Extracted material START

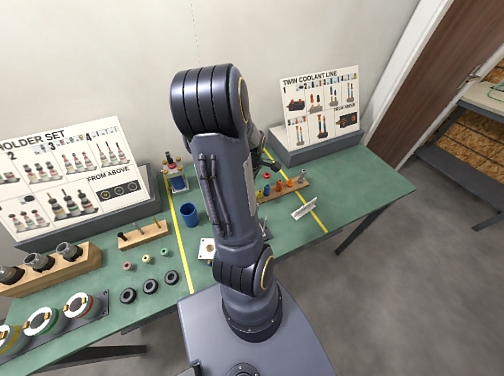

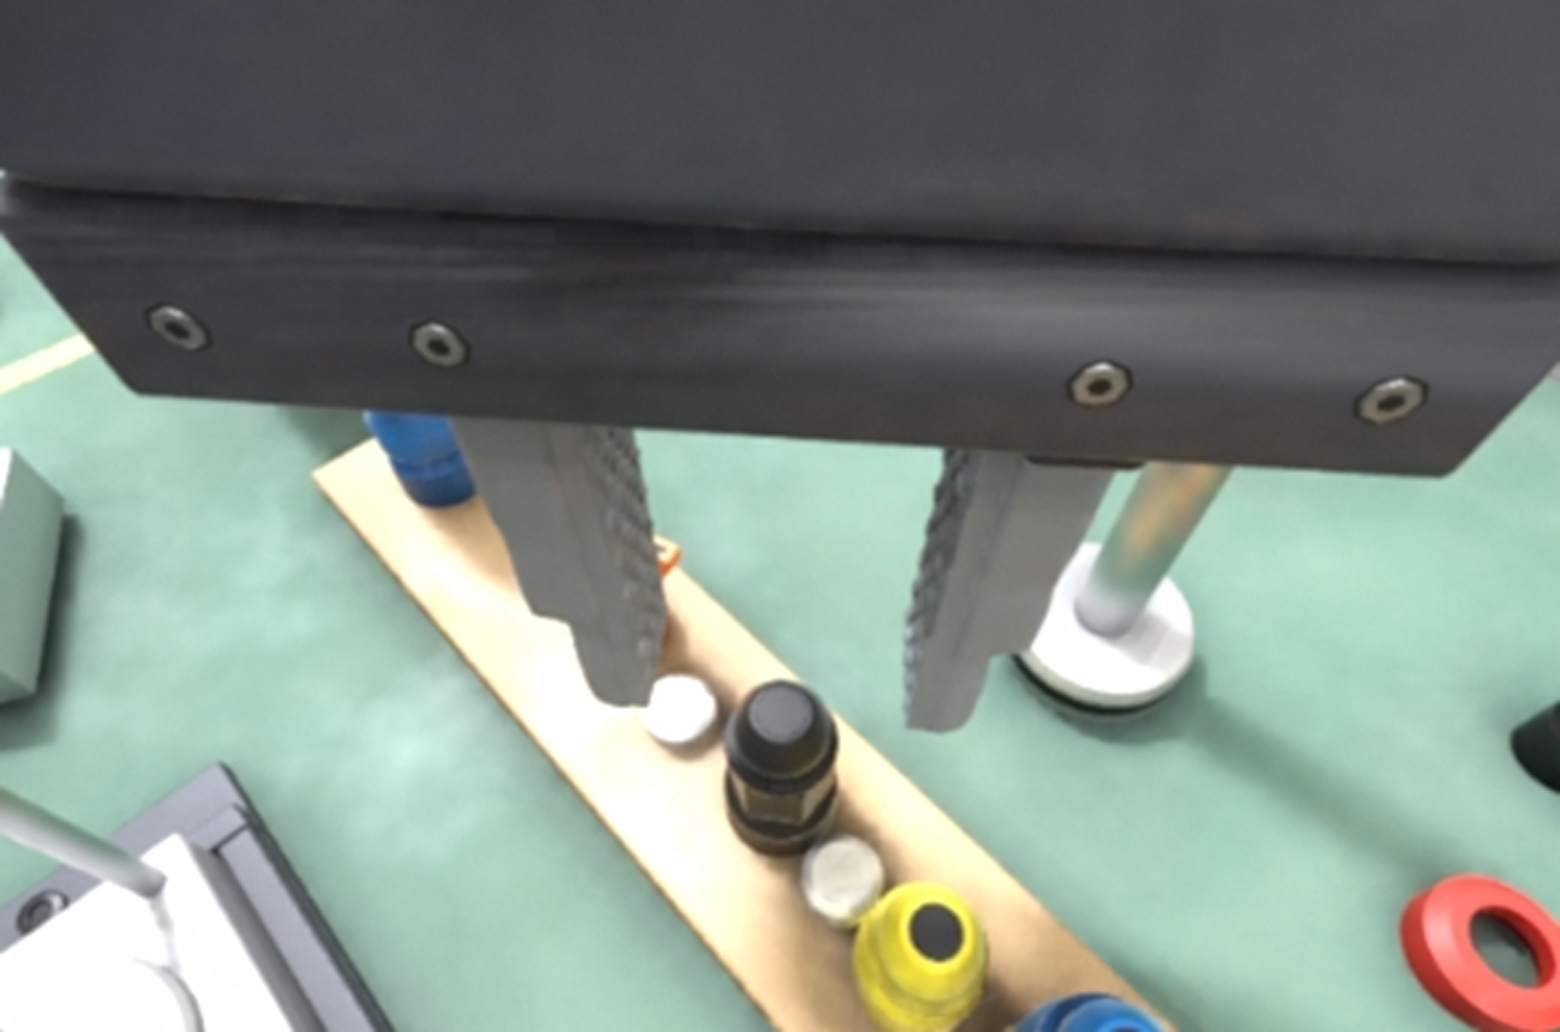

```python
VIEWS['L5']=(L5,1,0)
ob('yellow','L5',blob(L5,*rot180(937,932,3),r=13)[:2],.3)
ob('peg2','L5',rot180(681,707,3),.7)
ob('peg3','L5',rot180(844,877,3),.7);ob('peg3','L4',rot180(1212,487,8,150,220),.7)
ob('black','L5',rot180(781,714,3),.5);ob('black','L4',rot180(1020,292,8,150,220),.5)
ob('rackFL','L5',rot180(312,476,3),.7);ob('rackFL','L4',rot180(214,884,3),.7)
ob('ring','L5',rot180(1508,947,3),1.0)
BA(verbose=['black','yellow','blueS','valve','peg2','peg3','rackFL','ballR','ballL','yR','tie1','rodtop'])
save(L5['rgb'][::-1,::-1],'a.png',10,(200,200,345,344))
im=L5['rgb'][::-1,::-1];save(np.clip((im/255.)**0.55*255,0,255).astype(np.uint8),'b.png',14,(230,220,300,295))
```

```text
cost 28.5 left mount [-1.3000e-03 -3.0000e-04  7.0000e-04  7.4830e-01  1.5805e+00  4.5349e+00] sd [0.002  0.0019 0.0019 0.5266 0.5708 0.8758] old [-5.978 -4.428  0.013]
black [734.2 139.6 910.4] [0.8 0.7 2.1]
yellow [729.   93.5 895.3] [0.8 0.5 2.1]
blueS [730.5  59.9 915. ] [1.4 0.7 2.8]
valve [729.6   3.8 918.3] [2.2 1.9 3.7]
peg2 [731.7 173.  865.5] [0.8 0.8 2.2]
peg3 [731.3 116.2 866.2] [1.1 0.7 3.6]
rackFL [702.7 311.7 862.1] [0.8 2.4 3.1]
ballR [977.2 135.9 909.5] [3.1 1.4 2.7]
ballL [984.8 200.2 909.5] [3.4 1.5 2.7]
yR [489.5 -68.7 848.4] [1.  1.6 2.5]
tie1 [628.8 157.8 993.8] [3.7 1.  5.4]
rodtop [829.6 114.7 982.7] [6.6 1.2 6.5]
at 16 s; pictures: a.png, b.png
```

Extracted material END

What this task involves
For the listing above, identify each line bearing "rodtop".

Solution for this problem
BA(verbose=['black','yellow','blueS','valve','peg2','peg3','rackFL','ballR','ballL','yR','tie1','rodtop'])
rodtop [829.6 114.7 982.7] [6.6 1.2 6.5]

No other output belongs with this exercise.